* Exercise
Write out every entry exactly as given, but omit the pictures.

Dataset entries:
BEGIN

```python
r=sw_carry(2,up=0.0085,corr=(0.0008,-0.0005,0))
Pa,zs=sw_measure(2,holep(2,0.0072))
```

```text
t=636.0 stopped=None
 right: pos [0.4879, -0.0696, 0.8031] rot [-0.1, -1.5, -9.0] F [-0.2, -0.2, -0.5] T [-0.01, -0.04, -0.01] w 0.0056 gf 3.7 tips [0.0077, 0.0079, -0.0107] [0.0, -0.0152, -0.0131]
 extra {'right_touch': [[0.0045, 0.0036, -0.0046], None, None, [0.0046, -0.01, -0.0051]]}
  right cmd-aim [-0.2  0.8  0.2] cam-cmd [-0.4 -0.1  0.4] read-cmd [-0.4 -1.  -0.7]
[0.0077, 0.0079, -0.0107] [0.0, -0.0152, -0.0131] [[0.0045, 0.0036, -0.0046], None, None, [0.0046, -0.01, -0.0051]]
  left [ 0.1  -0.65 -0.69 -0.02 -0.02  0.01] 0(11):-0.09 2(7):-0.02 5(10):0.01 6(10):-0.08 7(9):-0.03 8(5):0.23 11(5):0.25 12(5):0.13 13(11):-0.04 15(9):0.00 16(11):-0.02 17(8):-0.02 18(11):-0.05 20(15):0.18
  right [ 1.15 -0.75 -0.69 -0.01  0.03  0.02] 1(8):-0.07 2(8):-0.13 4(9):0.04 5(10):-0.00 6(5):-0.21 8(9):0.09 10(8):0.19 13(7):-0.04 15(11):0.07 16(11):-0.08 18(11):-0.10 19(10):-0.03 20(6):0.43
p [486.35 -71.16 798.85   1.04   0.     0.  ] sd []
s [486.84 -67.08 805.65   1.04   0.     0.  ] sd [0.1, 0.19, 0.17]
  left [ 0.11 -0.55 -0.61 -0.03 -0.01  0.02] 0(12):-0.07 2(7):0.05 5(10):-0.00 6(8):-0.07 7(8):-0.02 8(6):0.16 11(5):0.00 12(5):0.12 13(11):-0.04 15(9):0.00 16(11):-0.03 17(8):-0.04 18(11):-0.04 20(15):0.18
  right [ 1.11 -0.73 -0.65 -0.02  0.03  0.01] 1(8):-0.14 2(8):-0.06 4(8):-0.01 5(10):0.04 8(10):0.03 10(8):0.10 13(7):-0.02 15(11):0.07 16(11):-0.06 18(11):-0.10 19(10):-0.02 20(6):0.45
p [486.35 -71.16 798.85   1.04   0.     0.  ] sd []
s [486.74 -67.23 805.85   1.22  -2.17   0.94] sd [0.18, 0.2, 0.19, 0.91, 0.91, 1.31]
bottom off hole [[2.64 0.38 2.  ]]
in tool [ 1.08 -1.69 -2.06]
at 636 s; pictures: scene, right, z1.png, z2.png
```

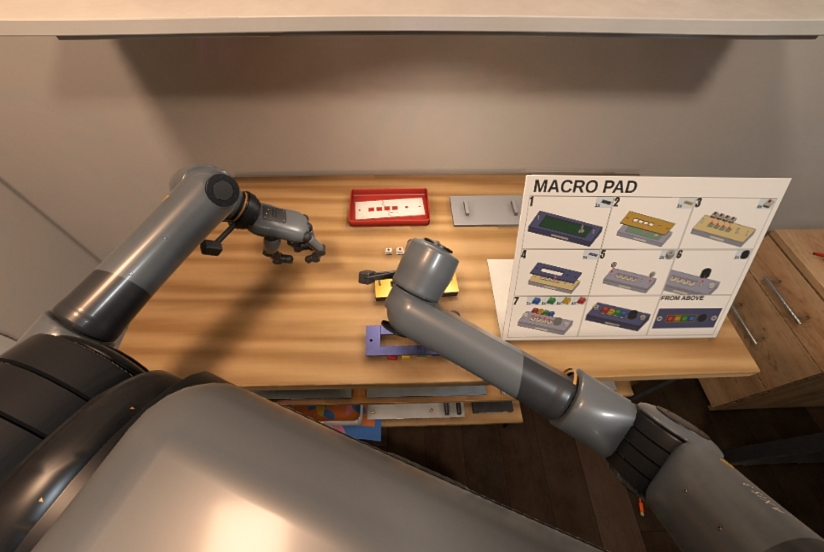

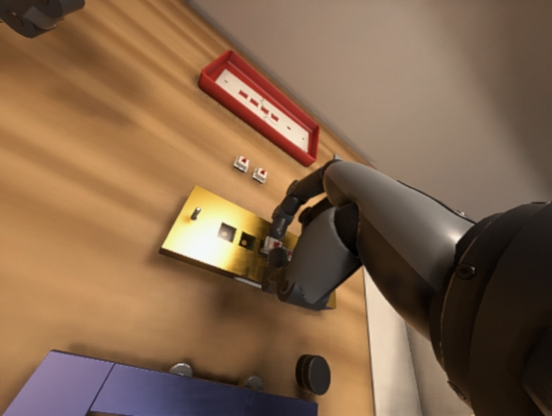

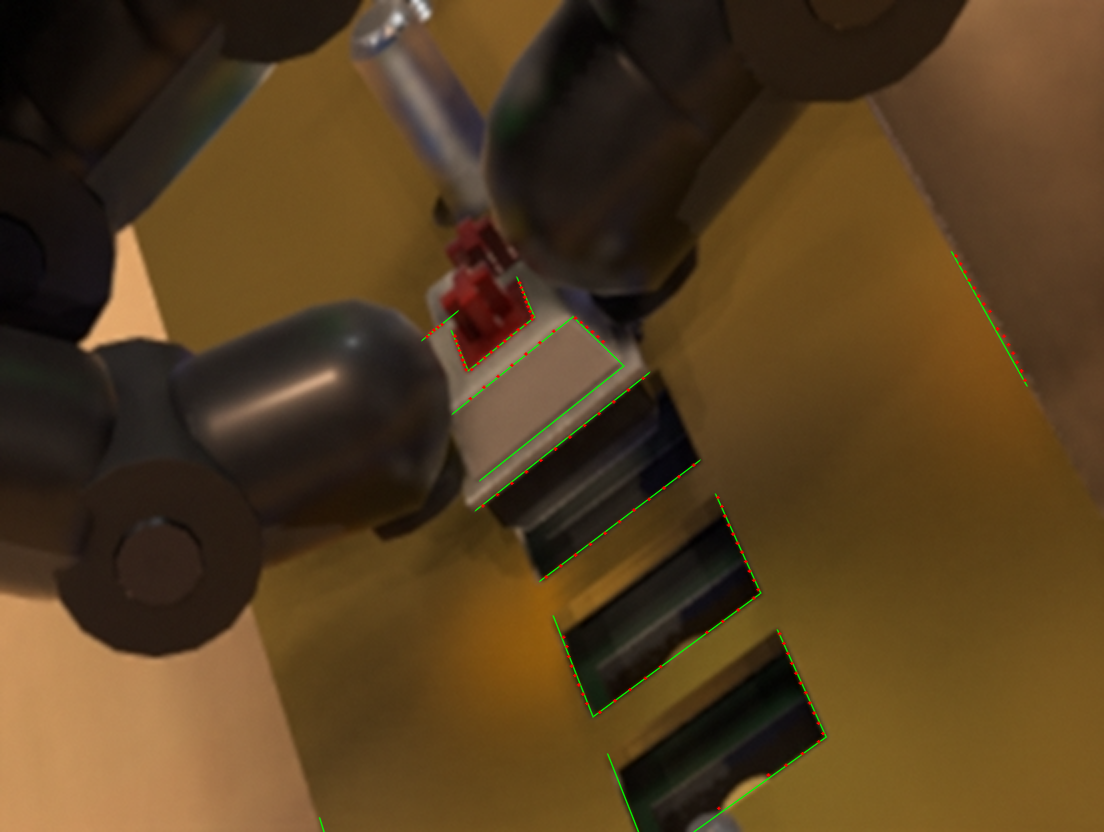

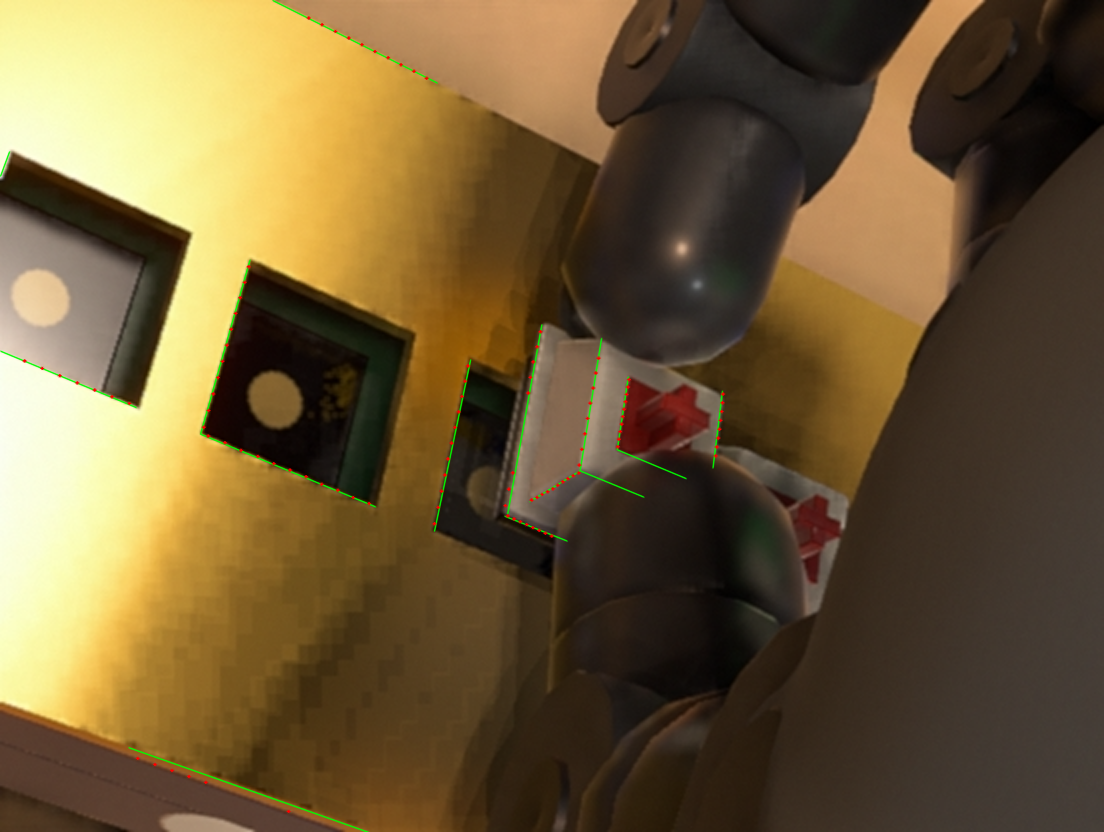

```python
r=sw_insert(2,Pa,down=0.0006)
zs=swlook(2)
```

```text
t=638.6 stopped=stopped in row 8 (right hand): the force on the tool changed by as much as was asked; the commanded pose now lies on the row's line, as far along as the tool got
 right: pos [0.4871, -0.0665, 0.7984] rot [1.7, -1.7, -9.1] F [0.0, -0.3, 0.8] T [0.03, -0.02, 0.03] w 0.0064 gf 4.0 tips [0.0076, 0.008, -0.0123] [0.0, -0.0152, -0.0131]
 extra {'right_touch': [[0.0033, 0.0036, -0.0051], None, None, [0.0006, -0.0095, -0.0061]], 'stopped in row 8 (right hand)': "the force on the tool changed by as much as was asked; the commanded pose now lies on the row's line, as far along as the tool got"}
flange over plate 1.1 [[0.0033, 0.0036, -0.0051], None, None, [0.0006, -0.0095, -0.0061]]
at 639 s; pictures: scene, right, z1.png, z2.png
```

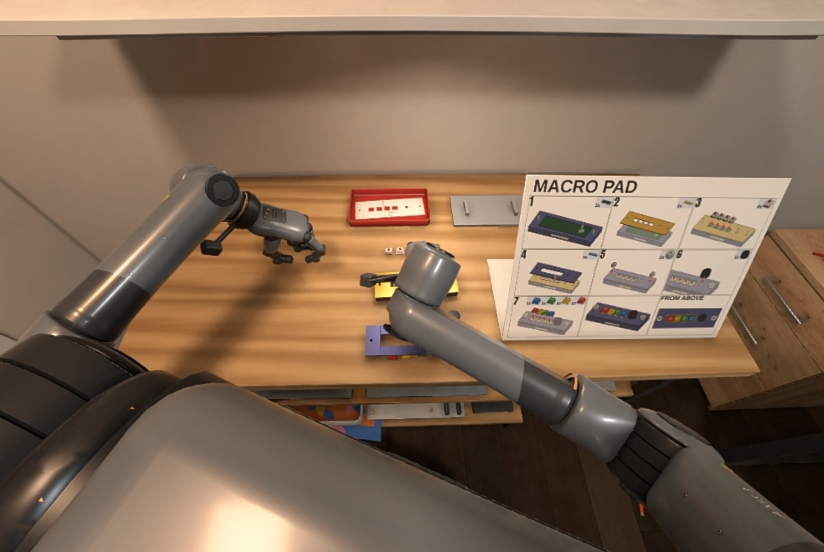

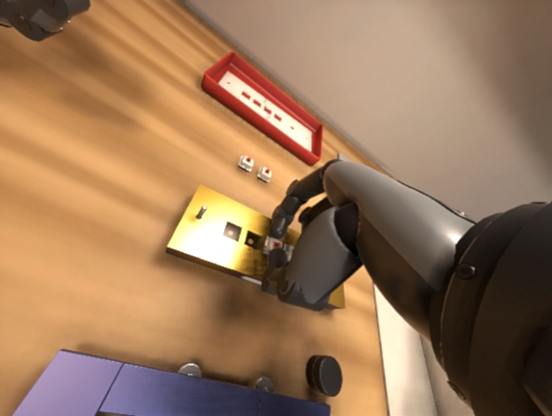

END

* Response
```python
r=sw_carry(2,up=0.0085,corr=(0.0008,-0.0005,0))
Pa,zs=sw_measure(2,holep(2,0.0072))
```

```text
t=636.0 stopped=None
 right: pos [0.4879, -0.0696, 0.8031] rot [-0.1, -1.5, -9.0] F [-0.2, -0.2, -0.5] T [-0.01, -0.04, -0.01] w 0.0056 gf 3.7 tips [0.0077, 0.0079, -0.0107] [0.0, -0.0152, -0.0131]
 extra {'right_touch': [[0.0045, 0.0036, -0.0046], None, None, [0.0046, -0.01, -0.0051]]}
  right cmd-aim [-0.2  0.8  0.2] cam-cmd [-0.4 -0.1  0.4] read-cmd [-0.4 -1.  -0.7]
[0.0077, 0.0079, -0.0107] [0.0, -0.0152, -0.0131] [[0.0045, 0.0036, -0.0046], None, None, [0.0046, -0.01, -0.0051]]
  left [ 0.1  -0.65 -0.69 -0.02 -0.02  0.01] 0(11):-0.09 2(7):-0.02 5(10):0.01 6(10):-0.08 7(9):-0.03 8(5):0.23 11(5):0.25 12(5):0.13 13(11):-0.04 15(9):0.00 16(11):-0.02 17(8):-0.02 18(11):-0.05 20(15):0.18
  right [ 1.15 -0.75 -0.69 -0.01  0.03  0.02] 1(8):-0.07 2(8):-0.13 4(9):0.04 5(10):-0.00 6(5):-0.21 8(9):0.09 10(8):0.19 13(7):-0.04 15(11):0.07 16(11):-0.08 18(11):-0.10 19(10):-0.03 20(6):0.43
p [486.35 -71.16 798.85   1.04   0.     0.  ] sd []
s [486.84 -67.08 805.65   1.04   0.     0.  ] sd [0.1, 0.19, 0.17]
  left [ 0.11 -0.55 -0.61 -0.03 -0.01  0.02] 0(12):-0.07 2(7):0.05 5(10):-0.00 6(8):-0.07 7(8):-0.02 8(6):0.16 11(5):0.00 12(5):0.12 13(11):-0.04 15(9):0.00 16(11):-0.03 17(8):-0.04 18(11):-0.04 20(15):0.18
  right [ 1.11 -0.73 -0.65 -0.02  0.03  0.01] 1(8):-0.14 2(8):-0.06 4(8):-0.01 5(10):0.04 8(10):0.03 10(8):0.10 13(7):-0.02 15(11):0.07 16(11):-0.06 18(11):-0.10 19(10):-0.02 20(6):0.45
p [486.35 -71.16 798.85   1.04   0.     0.  ] sd []
s [486.74 -67.23 805.85   1.22  -2.17   0.94] sd [0.18, 0.2, 0.19, 0.91, 0.91, 1.31]
bottom off hole [[2.64 0.38 2.  ]]
in tool [ 1.08 -1.69 -2.06]
at 636 s; pictures: scene, right, z1.png, z2.png
```





```python
r=sw_insert(2,Pa,down=0.0006)
zs=swlook(2)
```

```text
t=638.6 stopped=stopped in row 8 (right hand): the force on the tool changed by as much as was asked; the commanded pose now lies on the row's line, as far along as the tool got
 right: pos [0.4871, -0.0665, 0.7984] rot [1.7, -1.7, -9.1] F [0.0, -0.3, 0.8] T [0.03, -0.02, 0.03] w 0.0064 gf 4.0 tips [0.0076, 0.008, -0.0123] [0.0, -0.0152, -0.0131]
 extra {'right_touch': [[0.0033, 0.0036, -0.0051], None, None, [0.0006, -0.0095, -0.0061]], 'stopped in row 8 (right hand)': "the force on the tool changed by as much as was asked; the commanded pose now lies on the row's line, as far along as the tool got"}
flange over plate 1.1 [[0.0033, 0.0036, -0.0051], None, None, [0.0006, -0.0095, -0.0061]]
at 639 s; pictures: scene, right, z1.png, z2.png
```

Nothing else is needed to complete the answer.